Preferably, in the method, when the input power increases very quickly, which is greater than the second power change rate, the excess electrical energy is stored in an energy storage device connected to the supply line.

In order to additionally enable the absorption of very fast load peaks, a short-term grid storage system can be provided as an energy storage system, for example designed as an energy storage system based on supercapacitors or on a flywheel storage system. The energy storage system can then, if required, absorb such high power changes, i.e. very steep, short-term transients or peak loads, for which even the load change dynamics of a PEM electrolyzer are too slow.

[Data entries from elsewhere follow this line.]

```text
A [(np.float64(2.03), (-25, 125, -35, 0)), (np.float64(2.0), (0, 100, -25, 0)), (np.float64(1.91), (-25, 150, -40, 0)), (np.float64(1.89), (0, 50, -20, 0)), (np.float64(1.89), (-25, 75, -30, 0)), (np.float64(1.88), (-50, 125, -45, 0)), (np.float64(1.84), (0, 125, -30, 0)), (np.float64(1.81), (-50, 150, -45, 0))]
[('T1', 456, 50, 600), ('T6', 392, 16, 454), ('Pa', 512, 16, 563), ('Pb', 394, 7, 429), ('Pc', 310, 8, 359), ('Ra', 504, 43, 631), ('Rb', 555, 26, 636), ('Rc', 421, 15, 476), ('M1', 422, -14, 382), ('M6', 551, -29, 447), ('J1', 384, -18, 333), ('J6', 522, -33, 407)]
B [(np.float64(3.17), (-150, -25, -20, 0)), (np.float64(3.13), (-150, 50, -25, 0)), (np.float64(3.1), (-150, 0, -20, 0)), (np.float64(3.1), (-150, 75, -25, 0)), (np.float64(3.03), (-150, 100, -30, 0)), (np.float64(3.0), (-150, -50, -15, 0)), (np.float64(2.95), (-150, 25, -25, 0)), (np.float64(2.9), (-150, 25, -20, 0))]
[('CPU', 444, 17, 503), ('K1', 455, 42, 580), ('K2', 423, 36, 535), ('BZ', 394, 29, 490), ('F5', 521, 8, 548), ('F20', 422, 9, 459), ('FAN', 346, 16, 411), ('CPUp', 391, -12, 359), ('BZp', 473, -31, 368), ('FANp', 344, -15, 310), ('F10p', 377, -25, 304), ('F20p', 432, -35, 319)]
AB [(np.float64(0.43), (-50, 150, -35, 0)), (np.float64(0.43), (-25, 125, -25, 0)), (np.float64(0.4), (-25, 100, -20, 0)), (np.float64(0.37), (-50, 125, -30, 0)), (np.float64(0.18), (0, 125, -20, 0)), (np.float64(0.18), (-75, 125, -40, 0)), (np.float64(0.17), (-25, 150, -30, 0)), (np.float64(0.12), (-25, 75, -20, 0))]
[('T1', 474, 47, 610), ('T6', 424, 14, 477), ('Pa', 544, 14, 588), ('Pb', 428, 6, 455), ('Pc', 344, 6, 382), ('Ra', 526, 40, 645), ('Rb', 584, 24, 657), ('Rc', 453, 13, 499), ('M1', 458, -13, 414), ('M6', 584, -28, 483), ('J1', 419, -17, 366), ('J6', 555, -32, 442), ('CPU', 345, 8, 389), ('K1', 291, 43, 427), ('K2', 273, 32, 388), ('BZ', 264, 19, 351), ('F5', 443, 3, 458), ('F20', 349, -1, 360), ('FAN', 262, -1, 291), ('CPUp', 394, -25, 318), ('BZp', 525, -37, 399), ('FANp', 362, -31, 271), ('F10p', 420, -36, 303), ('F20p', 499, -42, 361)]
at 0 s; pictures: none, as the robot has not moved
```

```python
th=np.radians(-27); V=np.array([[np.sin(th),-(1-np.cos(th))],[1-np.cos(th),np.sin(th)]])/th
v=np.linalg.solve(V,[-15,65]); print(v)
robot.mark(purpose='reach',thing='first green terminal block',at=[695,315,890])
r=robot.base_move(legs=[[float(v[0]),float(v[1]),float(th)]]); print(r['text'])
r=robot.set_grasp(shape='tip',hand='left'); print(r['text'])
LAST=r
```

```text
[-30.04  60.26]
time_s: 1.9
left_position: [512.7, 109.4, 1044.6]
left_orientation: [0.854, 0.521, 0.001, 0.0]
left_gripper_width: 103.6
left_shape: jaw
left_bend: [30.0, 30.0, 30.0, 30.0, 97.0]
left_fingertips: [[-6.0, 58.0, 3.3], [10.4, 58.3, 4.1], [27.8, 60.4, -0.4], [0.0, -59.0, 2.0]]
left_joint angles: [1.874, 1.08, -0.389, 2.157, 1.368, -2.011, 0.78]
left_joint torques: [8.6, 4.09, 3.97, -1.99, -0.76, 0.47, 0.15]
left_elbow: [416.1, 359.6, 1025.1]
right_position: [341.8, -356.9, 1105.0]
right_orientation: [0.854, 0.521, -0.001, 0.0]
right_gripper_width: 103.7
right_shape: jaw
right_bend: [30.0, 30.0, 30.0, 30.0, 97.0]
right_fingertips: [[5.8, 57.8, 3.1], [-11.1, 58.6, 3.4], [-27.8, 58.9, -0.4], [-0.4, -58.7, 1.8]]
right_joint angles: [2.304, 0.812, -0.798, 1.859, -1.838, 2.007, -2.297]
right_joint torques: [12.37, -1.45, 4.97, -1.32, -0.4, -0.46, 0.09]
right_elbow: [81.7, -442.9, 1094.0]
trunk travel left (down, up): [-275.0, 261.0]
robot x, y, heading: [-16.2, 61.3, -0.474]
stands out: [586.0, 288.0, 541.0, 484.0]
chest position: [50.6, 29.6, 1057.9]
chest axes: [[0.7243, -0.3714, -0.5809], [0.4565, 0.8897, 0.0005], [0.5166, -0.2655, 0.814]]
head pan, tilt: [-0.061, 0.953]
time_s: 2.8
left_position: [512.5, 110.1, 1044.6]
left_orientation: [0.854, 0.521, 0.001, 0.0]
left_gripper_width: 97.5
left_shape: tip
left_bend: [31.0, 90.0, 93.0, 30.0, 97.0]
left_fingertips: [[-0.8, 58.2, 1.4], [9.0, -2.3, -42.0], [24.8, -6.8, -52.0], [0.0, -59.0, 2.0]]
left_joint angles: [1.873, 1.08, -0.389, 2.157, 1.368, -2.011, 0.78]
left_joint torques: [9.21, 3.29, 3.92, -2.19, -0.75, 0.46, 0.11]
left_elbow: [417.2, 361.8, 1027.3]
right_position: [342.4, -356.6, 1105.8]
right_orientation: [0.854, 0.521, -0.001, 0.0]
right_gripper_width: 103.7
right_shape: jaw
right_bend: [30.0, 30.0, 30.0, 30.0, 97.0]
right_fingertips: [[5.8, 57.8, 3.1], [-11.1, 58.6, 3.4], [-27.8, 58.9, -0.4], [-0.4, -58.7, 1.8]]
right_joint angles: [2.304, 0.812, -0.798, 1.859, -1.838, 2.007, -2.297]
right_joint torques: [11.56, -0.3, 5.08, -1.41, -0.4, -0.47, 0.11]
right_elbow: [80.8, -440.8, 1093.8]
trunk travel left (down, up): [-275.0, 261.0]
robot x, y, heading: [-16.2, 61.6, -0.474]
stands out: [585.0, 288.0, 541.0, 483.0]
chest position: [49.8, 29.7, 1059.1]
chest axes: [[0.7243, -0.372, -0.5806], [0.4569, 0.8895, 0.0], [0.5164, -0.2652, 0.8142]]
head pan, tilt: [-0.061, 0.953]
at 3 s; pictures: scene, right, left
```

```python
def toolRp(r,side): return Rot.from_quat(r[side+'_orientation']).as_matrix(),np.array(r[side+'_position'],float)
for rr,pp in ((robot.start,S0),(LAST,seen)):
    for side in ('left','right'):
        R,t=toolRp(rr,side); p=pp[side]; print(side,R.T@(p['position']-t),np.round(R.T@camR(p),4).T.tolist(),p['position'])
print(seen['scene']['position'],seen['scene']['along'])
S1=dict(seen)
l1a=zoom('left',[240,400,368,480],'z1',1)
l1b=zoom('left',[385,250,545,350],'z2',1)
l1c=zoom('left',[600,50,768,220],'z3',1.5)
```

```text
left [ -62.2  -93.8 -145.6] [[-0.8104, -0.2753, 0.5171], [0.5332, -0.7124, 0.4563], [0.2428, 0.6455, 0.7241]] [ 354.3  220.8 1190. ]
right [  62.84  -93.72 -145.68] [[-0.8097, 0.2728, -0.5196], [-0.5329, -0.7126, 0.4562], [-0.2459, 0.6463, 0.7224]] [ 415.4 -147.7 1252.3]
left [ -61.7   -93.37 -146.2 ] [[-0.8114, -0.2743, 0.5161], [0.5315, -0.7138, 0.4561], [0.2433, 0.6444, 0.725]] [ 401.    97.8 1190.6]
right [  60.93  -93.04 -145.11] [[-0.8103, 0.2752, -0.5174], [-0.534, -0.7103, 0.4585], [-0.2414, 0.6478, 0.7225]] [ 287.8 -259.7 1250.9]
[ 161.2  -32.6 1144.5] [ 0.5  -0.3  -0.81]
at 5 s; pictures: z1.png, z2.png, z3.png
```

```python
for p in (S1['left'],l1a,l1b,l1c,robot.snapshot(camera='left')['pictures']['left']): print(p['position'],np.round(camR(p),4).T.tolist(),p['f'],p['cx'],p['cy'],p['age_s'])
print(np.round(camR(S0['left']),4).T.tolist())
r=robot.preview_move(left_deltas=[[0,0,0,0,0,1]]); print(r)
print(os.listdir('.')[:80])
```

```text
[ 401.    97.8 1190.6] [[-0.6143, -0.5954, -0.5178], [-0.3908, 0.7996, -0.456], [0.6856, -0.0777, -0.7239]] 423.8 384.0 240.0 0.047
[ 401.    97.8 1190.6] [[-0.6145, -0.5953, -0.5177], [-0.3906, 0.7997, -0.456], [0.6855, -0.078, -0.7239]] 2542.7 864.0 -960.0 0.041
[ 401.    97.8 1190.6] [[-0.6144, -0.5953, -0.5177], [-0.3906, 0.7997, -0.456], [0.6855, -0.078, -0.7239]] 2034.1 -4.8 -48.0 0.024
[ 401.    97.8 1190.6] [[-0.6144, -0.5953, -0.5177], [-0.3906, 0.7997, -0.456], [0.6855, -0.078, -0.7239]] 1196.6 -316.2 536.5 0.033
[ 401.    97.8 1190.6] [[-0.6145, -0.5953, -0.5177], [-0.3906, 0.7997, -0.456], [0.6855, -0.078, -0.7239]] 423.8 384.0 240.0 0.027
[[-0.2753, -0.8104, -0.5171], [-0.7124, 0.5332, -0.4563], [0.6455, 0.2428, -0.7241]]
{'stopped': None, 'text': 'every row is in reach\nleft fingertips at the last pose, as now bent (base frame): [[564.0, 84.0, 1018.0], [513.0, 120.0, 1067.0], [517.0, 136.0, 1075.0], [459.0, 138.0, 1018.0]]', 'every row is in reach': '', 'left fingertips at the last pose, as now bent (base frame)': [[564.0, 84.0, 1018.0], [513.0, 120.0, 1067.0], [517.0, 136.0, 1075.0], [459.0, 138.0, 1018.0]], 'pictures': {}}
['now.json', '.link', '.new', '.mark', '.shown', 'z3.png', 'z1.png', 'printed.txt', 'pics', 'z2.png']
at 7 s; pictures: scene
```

In this case, the method preferably proposes that energy stored in the energy storage device is taken and fed into the supply line as electrical power.

This makes it possible to feed back and use stored energy for electrolysis purposes in the electrolysis plant, thus further increasing efficiency. The empty energy storage unit is then available again to absorb peak loads and store energy. In a particularly preferred embodiment of the method, the power control of the hybrid electrolysis plant is carried out in such a way that the alkaline electrolyzer is operated at the highest possible first power consumption of at least 70%, preferably more than 80%, of its nominal power.

The primary control objective is to ensure that the alkaline electrolyzer is fully utilized in order to achieve the highest and most stable base load or base load possible as the operating point of the electrolysis plant, and the first power consumption is implemented accordingly in the power control. Longer-term and quasi-stationary input power is therefore primarily fed to the alkaline electrolyzer for electrolysis, which is supplied with power via the adjustable and controllable first rectifier.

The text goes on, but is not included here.